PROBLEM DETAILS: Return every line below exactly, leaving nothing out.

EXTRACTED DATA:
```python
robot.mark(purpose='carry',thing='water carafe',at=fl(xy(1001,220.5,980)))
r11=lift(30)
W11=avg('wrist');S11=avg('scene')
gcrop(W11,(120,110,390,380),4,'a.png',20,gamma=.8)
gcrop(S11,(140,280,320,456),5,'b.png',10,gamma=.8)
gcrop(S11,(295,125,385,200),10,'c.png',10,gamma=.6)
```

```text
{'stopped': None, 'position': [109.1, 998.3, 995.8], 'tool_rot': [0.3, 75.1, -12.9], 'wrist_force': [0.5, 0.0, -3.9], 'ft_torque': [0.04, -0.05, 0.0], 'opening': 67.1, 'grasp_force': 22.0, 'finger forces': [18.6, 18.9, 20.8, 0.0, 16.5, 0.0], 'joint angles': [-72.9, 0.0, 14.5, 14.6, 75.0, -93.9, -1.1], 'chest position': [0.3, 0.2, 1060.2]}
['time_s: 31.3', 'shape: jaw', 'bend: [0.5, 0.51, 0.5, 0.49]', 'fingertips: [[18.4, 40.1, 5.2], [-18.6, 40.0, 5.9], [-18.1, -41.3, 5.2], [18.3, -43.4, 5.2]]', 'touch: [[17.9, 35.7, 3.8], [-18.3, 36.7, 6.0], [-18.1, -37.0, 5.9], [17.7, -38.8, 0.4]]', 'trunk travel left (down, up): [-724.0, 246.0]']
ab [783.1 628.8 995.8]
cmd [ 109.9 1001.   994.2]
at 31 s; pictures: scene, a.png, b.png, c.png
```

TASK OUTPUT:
```python
robot.mark(purpose='carry',thing='water carafe',at=fl(xy(1001,220.5,980)))
r11=lift(30)
W11=avg('wrist');S11=avg('scene')
gcrop(W11,(120,110,390,380),4,'a.png',20,gamma=.8)
gcrop(S11,(140,280,320,456),5,'b.png',10,gamma=.8)
gcrop(S11,(295,125,385,200),10,'c.png',10,gamma=.6)
```

```text
{'stopped': None, 'position': [109.1, 998.3, 995.8], 'tool_rot': [0.3, 75.1, -12.9], 'wrist_force': [0.5, 0.0, -3.9], 'ft_torque': [0.04, -0.05, 0.0], 'opening': 67.1, 'grasp_force': 22.0, 'finger forces': [18.6, 18.9, 20.8, 0.0, 16.5, 0.0], 'joint angles': [-72.9, 0.0, 14.5, 14.6, 75.0, -93.9, -1.1], 'chest position': [0.3, 0.2, 1060.2]}
['time_s: 31.3', 'shape: jaw', 'bend: [0.5, 0.51, 0.5, 0.49]', 'fingertips: [[18.4, 40.1, 5.2], [-18.6, 40.0, 5.9], [-18.1, -41.3, 5.2], [18.3, -43.4, 5.2]]', 'touch: [[17.9, 35.7, 3.8], [-18.3, 36.7, 6.0], [-18.1, -37.0, 5.9], [17.7, -38.8, 0.4]]', 'trunk travel left (down, up): [-724.0, 246.0]']
ab [783.1 628.8 995.8]
cmd [ 109.9 1001.   994.2]
at 31 s; pictures: scene, a.png, b.png, c.png
```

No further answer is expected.